“You are jesting with me, Victor; I do not understand your parable.”

“It must be that I shall speak more plainly. My story must have its moral.”

He still held Orme´s glove upon his knee and was unconsciously plucking to pieces the lace with which it was embroidered. But neither of them noticed it. Dorothy was waiting breathlessly for what was to come, and determined on her part to refuse the generous offer De Laprade was about to make.

“It shames me to think I was an unwilling listener but now, and I heard, not all, but enough. The window was open and I heard before I could withdraw. But I had known it all before and was only waiting.”

“You shall not wait,” Dorothy cried impetuously. “I am true and loyal.”

“I never doubted you, but I am not. I am inconstant as the wind, and change my mind a hundred times a day. Fortune, not love, is my goddess, the fickle and the strange. I am out of humour already and long for change. Your city chokes me, a bird of prey mewed up among the sparrows. You must cut the silken thread and give me my freedom, ma belle.”

“I shall never,” Dorothy said, disregarding the words and thinking only of the spirit that prompted them, “I shall never forgive the weakness I have shown. Indeed you have my regard and my esteem, and some time I hope you will have my love. I shall keep my faith, truly and loyally. I shall not change.”

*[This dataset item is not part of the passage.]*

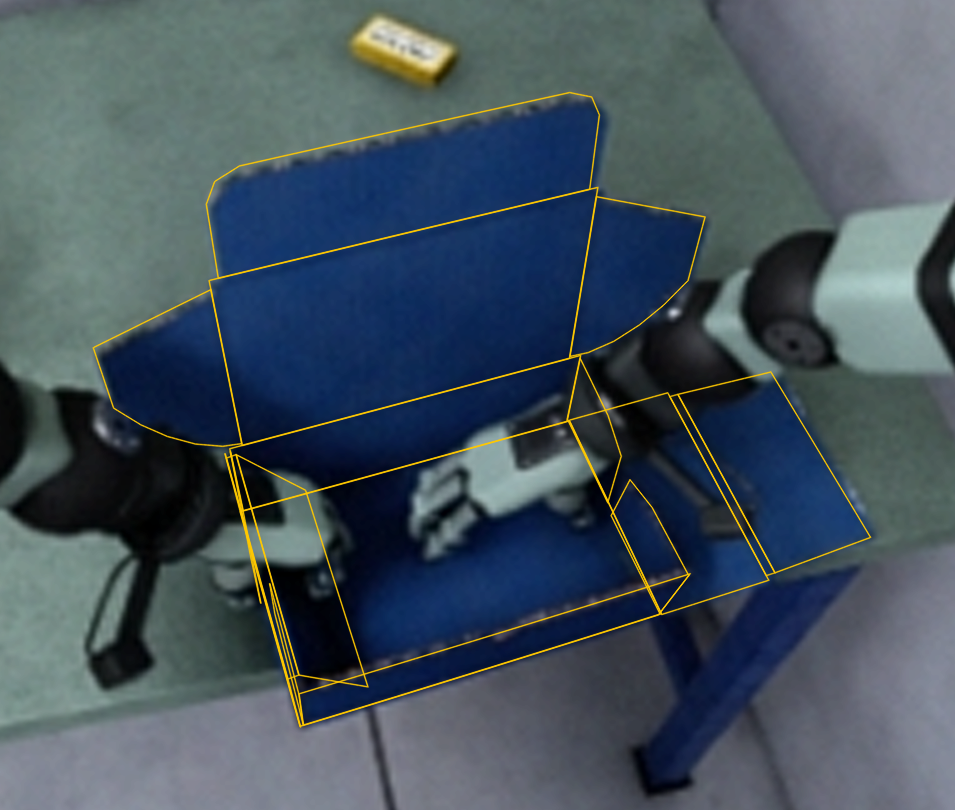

“Then I must help myself when you will not. You are cruel, my cousin, and force me to speak. I, Victor De Laprade, a poor gentleman, having found that in all honour I cannot marry Dorothy Carew, here declare that I am a pitiful fellow and leave her to go my own way, hoping that she will trouble me no further with her importunity. Now, that being done, let us be friends, which we should never have been had you married me.”

“This is like you, Victor,” she said sadly; “I am a pitiful creature when I measure myself with you.”

“You are a woman, my dear; I have served them long and bought my knowledge dearly. But you are better than most of them,” he added with a smile, “for some that I have known would have held me despite all that I have said. I was not made for your Shakespeare´s Benedict, I think it was.”